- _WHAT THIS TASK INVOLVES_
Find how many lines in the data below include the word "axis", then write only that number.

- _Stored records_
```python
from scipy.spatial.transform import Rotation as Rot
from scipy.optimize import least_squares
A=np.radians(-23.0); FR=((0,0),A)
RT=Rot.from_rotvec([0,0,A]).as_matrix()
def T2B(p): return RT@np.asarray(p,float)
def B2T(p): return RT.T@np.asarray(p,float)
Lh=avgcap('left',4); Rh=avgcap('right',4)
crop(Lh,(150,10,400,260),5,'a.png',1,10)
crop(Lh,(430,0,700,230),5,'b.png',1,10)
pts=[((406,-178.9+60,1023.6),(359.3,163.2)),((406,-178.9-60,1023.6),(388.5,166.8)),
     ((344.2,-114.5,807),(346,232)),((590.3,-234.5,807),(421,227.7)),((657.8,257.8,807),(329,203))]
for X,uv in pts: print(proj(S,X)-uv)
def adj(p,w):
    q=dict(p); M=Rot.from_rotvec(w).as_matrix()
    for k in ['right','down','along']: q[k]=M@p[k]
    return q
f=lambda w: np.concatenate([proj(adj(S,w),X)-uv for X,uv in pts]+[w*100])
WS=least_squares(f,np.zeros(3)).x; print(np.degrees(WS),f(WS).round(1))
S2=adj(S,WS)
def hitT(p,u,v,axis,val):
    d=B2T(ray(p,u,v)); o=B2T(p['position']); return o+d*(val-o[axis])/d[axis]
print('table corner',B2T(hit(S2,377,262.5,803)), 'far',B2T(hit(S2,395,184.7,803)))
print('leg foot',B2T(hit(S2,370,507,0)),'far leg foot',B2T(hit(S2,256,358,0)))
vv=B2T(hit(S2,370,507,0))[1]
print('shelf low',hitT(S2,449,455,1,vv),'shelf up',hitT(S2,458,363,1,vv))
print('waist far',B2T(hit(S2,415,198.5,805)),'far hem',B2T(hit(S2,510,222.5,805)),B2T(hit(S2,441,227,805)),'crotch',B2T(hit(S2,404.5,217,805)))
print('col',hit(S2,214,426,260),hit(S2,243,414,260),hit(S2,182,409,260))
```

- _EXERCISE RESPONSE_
2